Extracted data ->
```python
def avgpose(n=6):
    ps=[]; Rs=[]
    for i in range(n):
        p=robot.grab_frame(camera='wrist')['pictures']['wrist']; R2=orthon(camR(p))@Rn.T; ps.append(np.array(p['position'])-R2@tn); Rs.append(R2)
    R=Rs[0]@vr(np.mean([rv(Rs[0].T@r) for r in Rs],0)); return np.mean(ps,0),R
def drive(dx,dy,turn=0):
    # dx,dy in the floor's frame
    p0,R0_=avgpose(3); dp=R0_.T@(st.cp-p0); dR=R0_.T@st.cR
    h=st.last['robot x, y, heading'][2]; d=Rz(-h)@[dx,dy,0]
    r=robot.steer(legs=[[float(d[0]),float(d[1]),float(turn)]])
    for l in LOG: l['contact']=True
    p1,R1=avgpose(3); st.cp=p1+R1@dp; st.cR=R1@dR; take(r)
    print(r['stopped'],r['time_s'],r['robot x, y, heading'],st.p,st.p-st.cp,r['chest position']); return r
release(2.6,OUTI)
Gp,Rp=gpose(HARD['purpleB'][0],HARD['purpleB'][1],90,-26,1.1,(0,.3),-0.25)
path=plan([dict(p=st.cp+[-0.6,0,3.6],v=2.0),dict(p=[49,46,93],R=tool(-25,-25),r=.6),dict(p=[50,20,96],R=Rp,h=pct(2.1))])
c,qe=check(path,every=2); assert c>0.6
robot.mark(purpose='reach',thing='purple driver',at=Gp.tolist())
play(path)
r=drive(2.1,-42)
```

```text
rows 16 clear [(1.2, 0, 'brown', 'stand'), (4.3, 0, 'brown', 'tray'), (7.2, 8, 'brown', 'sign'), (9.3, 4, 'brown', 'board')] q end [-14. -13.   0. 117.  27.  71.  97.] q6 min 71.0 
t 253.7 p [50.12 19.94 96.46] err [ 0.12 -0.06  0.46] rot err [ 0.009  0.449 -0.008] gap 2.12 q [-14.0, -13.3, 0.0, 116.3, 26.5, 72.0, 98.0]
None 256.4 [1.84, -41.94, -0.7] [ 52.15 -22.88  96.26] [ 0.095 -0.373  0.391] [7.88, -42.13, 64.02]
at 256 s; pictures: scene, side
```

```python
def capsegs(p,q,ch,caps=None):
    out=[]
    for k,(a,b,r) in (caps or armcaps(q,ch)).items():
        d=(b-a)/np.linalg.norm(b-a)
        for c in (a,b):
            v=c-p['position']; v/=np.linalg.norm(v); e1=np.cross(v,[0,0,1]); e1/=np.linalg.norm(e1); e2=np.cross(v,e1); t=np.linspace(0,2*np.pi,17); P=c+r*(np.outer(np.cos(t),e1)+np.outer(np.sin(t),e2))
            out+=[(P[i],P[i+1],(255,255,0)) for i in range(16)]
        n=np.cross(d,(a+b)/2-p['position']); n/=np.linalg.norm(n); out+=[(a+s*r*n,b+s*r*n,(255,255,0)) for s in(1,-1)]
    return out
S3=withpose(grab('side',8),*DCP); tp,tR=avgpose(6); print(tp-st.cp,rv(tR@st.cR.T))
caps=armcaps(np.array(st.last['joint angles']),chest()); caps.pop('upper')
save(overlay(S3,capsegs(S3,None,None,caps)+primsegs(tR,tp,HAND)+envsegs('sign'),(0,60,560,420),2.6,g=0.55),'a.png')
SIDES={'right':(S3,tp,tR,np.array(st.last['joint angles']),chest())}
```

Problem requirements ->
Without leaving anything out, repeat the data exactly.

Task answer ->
```python
def avgpose(n=6):
    ps=[]; Rs=[]
    for i in range(n):
        p=robot.grab_frame(camera='wrist')['pictures']['wrist']; R2=orthon(camR(p))@Rn.T; ps.append(np.array(p['position'])-R2@tn); Rs.append(R2)
    R=Rs[0]@vr(np.mean([rv(Rs[0].T@r) for r in Rs],0)); return np.mean(ps,0),R
def drive(dx,dy,turn=0):
    # dx,dy in the floor's frame
    p0,R0_=avgpose(3); dp=R0_.T@(st.cp-p0); dR=R0_.T@st.cR
    h=st.last['robot x, y, heading'][2]; d=Rz(-h)@[dx,dy,0]
    r=robot.steer(legs=[[float(d[0]),float(d[1]),float(turn)]])
    for l in LOG: l['contact']=True
    p1,R1=avgpose(3); st.cp=p1+R1@dp; st.cR=R1@dR; take(r)
    print(r['stopped'],r['time_s'],r['robot x, y, heading'],st.p,st.p-st.cp,r['chest position']); return r
release(2.6,OUTI)
Gp,Rp=gpose(HARD['purpleB'][0],HARD['purpleB'][1],90,-26,1.1,(0,.3),-0.25)
path=plan([dict(p=st.cp+[-0.6,0,3.6],v=2.0),dict(p=[49,46,93],R=tool(-25,-25),r=.6),dict(p=[50,20,96],R=Rp,h=pct(2.1))])
c,qe=check(path,every=2); assert c>0.6
robot.mark(purpose='reach',thing='purple driver',at=Gp.tolist())
play(path)
r=drive(2.1,-42)
```

```text
rows 16 clear [(1.2, 0, 'brown', 'stand'), (4.3, 0, 'brown', 'tray'), (7.2, 8, 'brown', 'sign'), (9.3, 4, 'brown', 'board')] q end [-14. -13.   0. 117.  27.  71.  97.] q6 min 71.0 
t 253.7 p [50.12 19.94 96.46] err [ 0.12 -0.06  0.46] rot err [ 0.009  0.449 -0.008] gap 2.12 q [-14.0, -13.3, 0.0, 116.3, 26.5, 72.0, 98.0]
None 256.4 [1.84, -41.94, -0.7] [ 52.15 -22.88  96.26] [ 0.095 -0.373  0.391] [7.88, -42.13, 64.02]
at 256 s; pictures: scene, side
```

```python
def capsegs(p,q,ch,caps=None):
    out=[]
    for k,(a,b,r) in (caps or armcaps(q,ch)).items():
        d=(b-a)/np.linalg.norm(b-a)
        for c in (a,b):
            v=c-p['position']; v/=np.linalg.norm(v); e1=np.cross(v,[0,0,1]); e1/=np.linalg.norm(e1); e2=np.cross(v,e1); t=np.linspace(0,2*np.pi,17); P=c+r*(np.outer(np.cos(t),e1)+np.outer(np.sin(t),e2))
            out+=[(P[i],P[i+1],(255,255,0)) for i in range(16)]
        n=np.cross(d,(a+b)/2-p['position']); n/=np.linalg.norm(n); out+=[(a+s*r*n,b+s*r*n,(255,255,0)) for s in(1,-1)]
    return out
S3=withpose(grab('side',8),*DCP); tp,tR=avgpose(6); print(tp-st.cp,rv(tR@st.cR.T))
caps=armcaps(np.array(st.last['joint angles']),chest()); caps.pop('upper')
save(overlay(S3,capsegs(S3,None,None,caps)+primsegs(tR,tp,HAND)+envsegs('sign'),(0,60,560,420),2.6,g=0.55),'a.png')
SIDES={'right':(S3,tp,tR,np.array(st.last['joint angles']),chest())}
```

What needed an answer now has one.